Semana.-

El mapa de la delincuencia en Colombia está cambiando. La atomización de las grandes organizaciones criminales ha sumido en la violencia a muchas regiones de Colombia. Informe especial de SEMANA, con un análisis y la radiografía de las regiones más afectadas.

Una trágica paradoja tiene lugar en Colombia. Los grandes éxitos en la lucha contra los jefes del narcotráfico y de las llamadas ‘bandas criminales’, sucesoras de los paramilitares, han producido un efecto inesperado: la muerte, captura o entrega a Estados Unidos de todos los capos importantes ha resquebrado sus organizaciones y abierto espacio para que todo tipo de grupos y facciones se disputen el control a nivel local.
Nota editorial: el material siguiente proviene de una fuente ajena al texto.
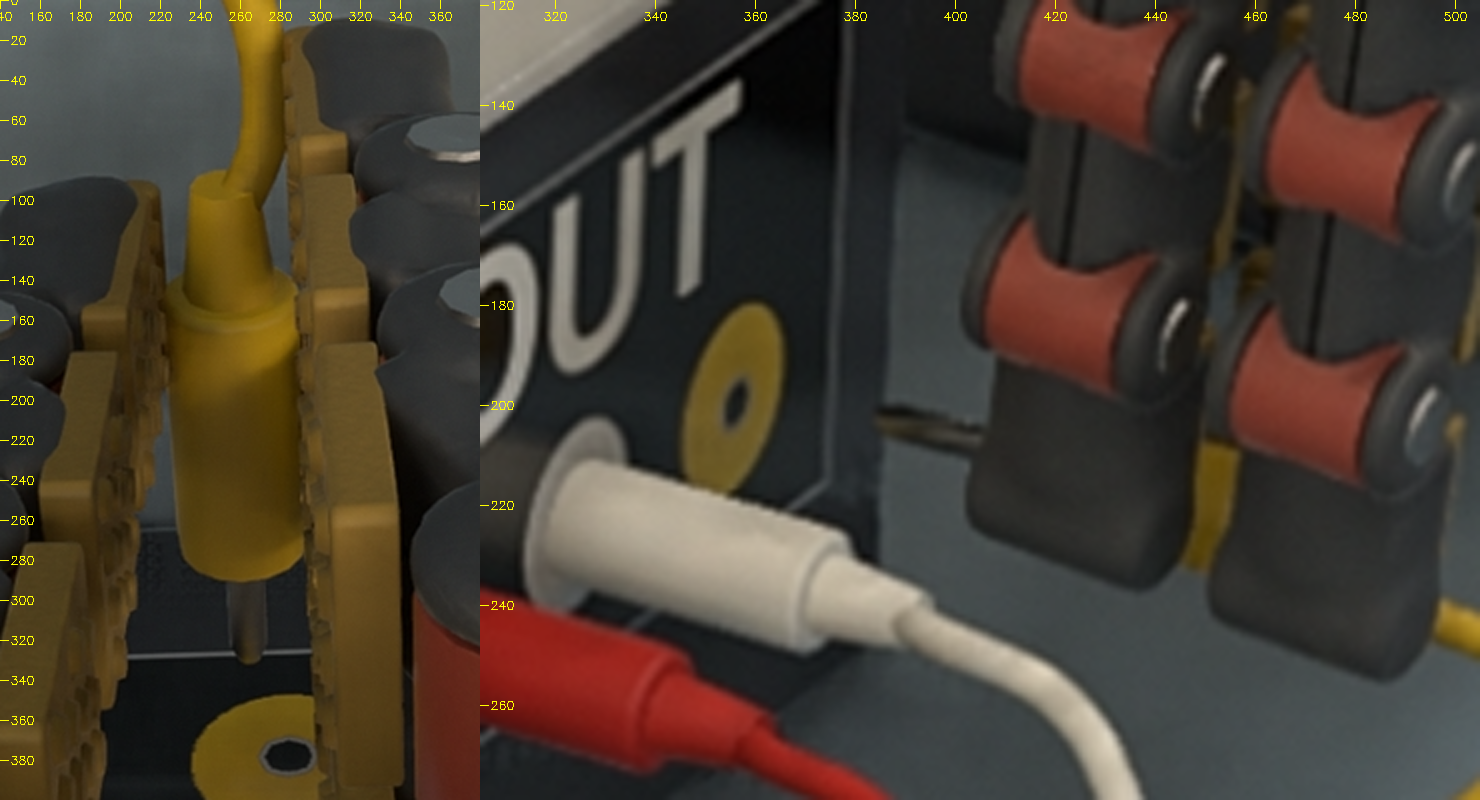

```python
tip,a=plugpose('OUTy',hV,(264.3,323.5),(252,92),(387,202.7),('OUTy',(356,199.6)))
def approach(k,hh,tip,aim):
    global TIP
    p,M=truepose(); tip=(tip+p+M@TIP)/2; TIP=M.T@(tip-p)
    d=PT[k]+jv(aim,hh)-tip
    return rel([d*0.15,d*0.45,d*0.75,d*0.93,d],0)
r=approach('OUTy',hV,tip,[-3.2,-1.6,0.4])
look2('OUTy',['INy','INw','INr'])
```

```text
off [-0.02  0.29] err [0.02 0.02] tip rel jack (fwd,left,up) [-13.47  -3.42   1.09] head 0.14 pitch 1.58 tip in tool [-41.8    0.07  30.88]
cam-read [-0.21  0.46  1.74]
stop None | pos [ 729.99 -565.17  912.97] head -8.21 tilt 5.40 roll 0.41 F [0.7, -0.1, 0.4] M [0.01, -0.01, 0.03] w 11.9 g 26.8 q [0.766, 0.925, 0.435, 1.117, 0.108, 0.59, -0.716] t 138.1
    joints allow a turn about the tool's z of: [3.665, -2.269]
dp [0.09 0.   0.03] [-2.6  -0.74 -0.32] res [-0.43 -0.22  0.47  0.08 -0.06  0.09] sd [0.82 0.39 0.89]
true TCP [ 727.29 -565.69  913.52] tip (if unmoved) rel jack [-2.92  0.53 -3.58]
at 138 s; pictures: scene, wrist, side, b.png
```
El resultado son oleadas de violencia que se apoderan súbitamente de varias regiones del país, aterrorizando a su población. De Cúcuta al Vichada, de Buenaventura a La Guajira y hasta en Medellín y Bogotá, la gente asiste consternada a masacres, explosiones de granadas y balaceras urbanas con armas largas. SEMANA hace un análisis de lo que está pasando y una radiografía de los sitios que están en el ojo del huracán.
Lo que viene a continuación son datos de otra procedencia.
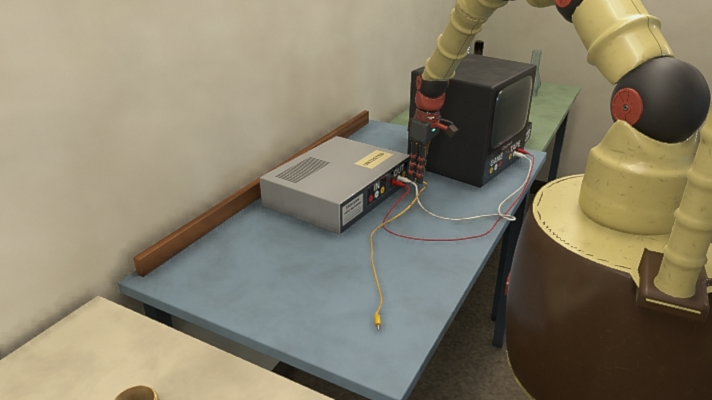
En los últimos meses, brutales estallidos de violencia han sacudido varias zonas de Colombia, no solo por su cruento resultado sino por las modalidades con que se cometen. La masacre en que murieron diez campesinos en Santa Rosa de Osos, en octubre, conmovió al país, que se preguntó si estaban de vuelta los tiempos del conflicto en que estos horrores eran cosa cotidiana. Pero no sabía que en Cúcuta hubo otras dos masacres, otras tantas en Vichada y seis más en el noreste de Antioquia. Buenaventura sufrió en octubre 40 asesinatos, la mitad de los que ha habido en el violento puerto en todo el año, y casi 1.300 familias fueron desplazadas. El país se sorprendió con la granada lanzada contra un supermercado en Santa Marta, en octubre, que mató a dos adultos y una niña, pero pocos sabían que Riohacha, Maicao y Dibulla han sufrido 20 explosiones de esos artefactos en estos meses. Medellín está atenazada por la extorsión y los asesinatos sonados que han sacudido algunas comunas. Y en Bogotá, la Policía está preocupada por un enfrentamiento sin precedente con armas largas en el Bronx, hace unos días.
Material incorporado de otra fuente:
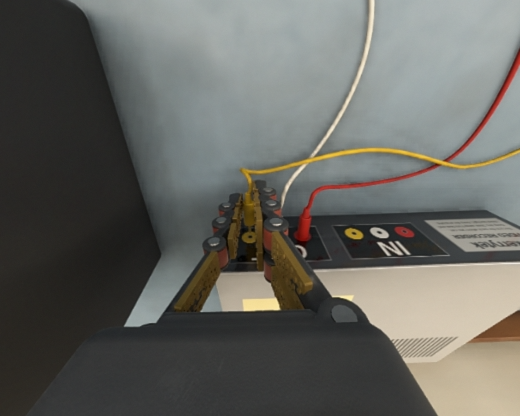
Aunque no parezca, estos y otros hechos tienen un trasfondo común. “La transformación del crimen”, lo llaman las autoridades. O, coloquialmente, “el efecto Rastrojo”.

En los últimos años las autoridades no han dejado, literalmente, títere con cabeza en el mundo del narcotráfico. Entre la caída de don Diego, en septiembre de 2007, que marcó el fin del último de los grandes carteles, el del norte del Valle, y la de Daniel el ‘Loco’ Barrera, el último de los máximos capos, hace dos meses, 42 jefes paramilitares y de grandes bandas que los sucedieron y capos narcos prominentes murieron en operativos de las autoridades, fueron capturados o se sometieron a la Justicia. Las autoridades sostienen que, entre 2006 y 2012, su ofensiva redujo las llamadas bandas criminales o bacrim de 33 a seis. Hubo 2.000 operaciones que llevaron a casi 14.000 capturas y a la incautación de 8.000 armas de fuego y más de 100 toneladas de cocaína. Con excepción de Dairo Úsuga, alias Otoniel, el último líder en circulación de los Urabeños, hoy no queda un capo libre. Esto ha mermado la violencia en varios departamentos. Pero, paradójicamente, la ha disparado en algunas regiones.

El efecto inicial de esta ofensiva fue reducir el número de bandas, pero las que quedaron se fortalecieron. Un puñado de grandes organizaciones, con los Rastrojos y los Urabeños a la cabeza, se extendieron nacionalmente, absorbieron o desplazaron a sus rivales e impusieron un dominio indiscutido en las regiones que controlaban. Las dos llegaron a pactar, a fines de 2011, un reparto territorial. Otras, como la Oficina de Envigado en Medellín, o el Ejército Revolucionario Popular Anticomunista (Erpac) en los Llanos, subordinaban, a punta de alianzas, plata y miedo, a grupos y bandas de sus regiones

Pero la caída de los jefes de estas grandes organizaciones criminales las resquebrajó y debilitó el control que ejercían sobre sus ‘franquicias’ locales (ver diagrama). Un caso emblemático es el de los Rastrojos. Sus tres jefes eran los dos hermanos Comba, Luis y Javier Calle Serna, y Diego Pérez Henao o Diego Rastrojo. Los dos primeros se entregaron este año a la Justicia gringa y Diego Rastrojo fue capturado. La organización se dividió: los Comba han instruido a sus seguidores entregarse a las autoridades, como ocurrió hace poco en el Cañón de Garrapatas, en el Valle; los de Diego Rastrojo dirigidos por él desde prisión, siguen en el negocio. Muchos Rastrojos, al recibir la orden de los Comba de entregarse, se rebelaron. Unos se unieron a Diego; otros intentaron independizarse. Lo que era un grupo monolítico y en expansión, se dividió en bandas locales que actúan por su cuenta o mantienen una laxa subordinación con un jefe preso, lo que ha dado lugar a choques en las regiones, entre ellos mismos, y con grupos rivales, que aprovechan su debilidad.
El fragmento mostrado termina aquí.